Facile synthesis and electrochemical performance of lithium-rich layered oxides with stable hierarchical structure through HEPES-assisted co-precipitation method

Abstract Lithium-rich layered oxide (LLO) electrode material is now actively developed as a promising cathode for next-generation lithium-ion batteries due to its high specific capacity. The electrochemical property of the LLO material is mainly regulated by preparation conditions. Here, we report a facile 2-[4-(2-hydroxyethyl)-1-piperazinyl]ethanesulfonic acid (HEPES) assisted co-precipitation method to prepare Li1.2Mn0.54Co0.13Ni0.13O2. The HEPES buffer solution with strong pH buffering capacity not only can keep the pH of the reaction solution stable, but also acts a complexing agent to promote the uniform distribution of elements and in control of the nucleation and growth rate of crystals during the co-precipitation process.
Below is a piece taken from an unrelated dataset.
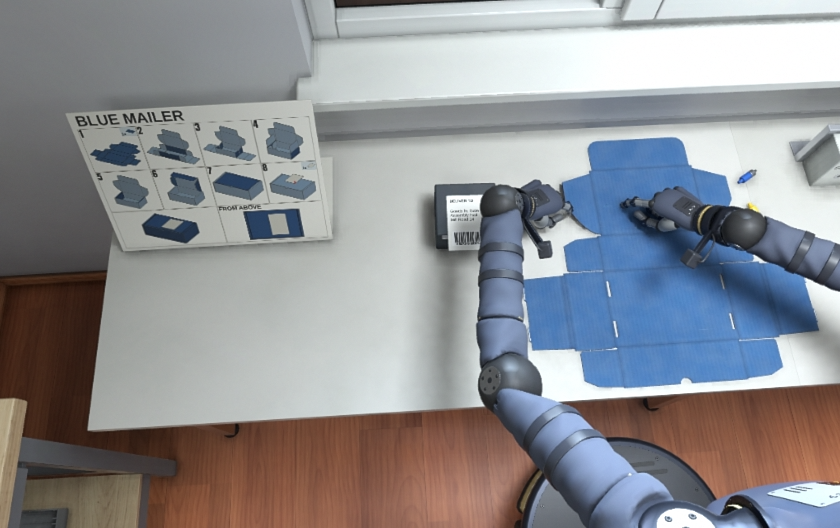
The dispersant role of HEPES helps to prepare regular LLO microspheres with unique hierarchical structure, which endows sufficient contact of the particles with electrolyte, shortens Li+ diffusion path and provides high structural stability. The electrode demonstrates superior electrochemical performance and excellent cycling stability at different discharge currents. High discharge capacities of 147.2 and 100.0 mAh g−1 could be achieved after 200 cycles at high current densities of 5 C and 10 C, respectively. The paper provides a novel strategy of the controllable route for high energy storage materials and reveals the correlation between the cation distribution and the electrochemical performance stability of the materials.